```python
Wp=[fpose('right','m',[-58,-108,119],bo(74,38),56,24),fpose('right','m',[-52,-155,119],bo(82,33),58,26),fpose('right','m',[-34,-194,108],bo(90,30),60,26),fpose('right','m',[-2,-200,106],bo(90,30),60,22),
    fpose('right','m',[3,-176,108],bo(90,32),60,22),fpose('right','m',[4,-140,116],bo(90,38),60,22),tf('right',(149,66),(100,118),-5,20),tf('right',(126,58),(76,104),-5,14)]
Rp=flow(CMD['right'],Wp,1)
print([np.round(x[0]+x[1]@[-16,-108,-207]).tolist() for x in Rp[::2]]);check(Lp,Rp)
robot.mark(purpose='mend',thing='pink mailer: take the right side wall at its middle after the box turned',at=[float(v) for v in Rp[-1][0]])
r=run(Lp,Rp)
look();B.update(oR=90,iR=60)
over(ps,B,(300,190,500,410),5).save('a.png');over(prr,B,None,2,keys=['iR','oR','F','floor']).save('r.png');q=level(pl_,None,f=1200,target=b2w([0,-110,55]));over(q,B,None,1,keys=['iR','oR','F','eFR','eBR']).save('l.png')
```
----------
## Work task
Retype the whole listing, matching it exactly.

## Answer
```python
Wp=[fpose('right','m',[-58,-108,119],bo(74,38),56,24),fpose('right','m',[-52,-155,119],bo(82,33),58,26),fpose('right','m',[-34,-194,108],bo(90,30),60,26),fpose('right','m',[-2,-200,106],bo(90,30),60,22),
    fpose('right','m',[3,-176,108],bo(90,32),60,22),fpose('right','m',[4,-140,116],bo(90,38),60,22),tf('right',(149,66),(100,118),-5,20),tf('right',(126,58),(76,104),-5,14)]
Rp=flow(CMD['right'],Wp,1)
print([np.round(x[0]+x[1]@[-16,-108,-207]).tolist() for x in Rp[::2]]);check(Lp,Rp)
robot.mark(purpose='mend',thing='pink mailer: take the right side wall at its middle after the box turned',at=[float(v) for v in Rp[-1][0]])
r=run(Lp,Rp)
look();B.update(oR=90,iR=60)
over(ps,B,(300,190,500,410),5).save('a.png');over(prr,B,None,2,keys=['iR','oR','F','floor']).save('r.png');q=level(pl_,None,f=1200,target=b2w([0,-110,55]));over(q,B,None,1,keys=['iR','oR','F','eFR','eBR']).save('l.png')
```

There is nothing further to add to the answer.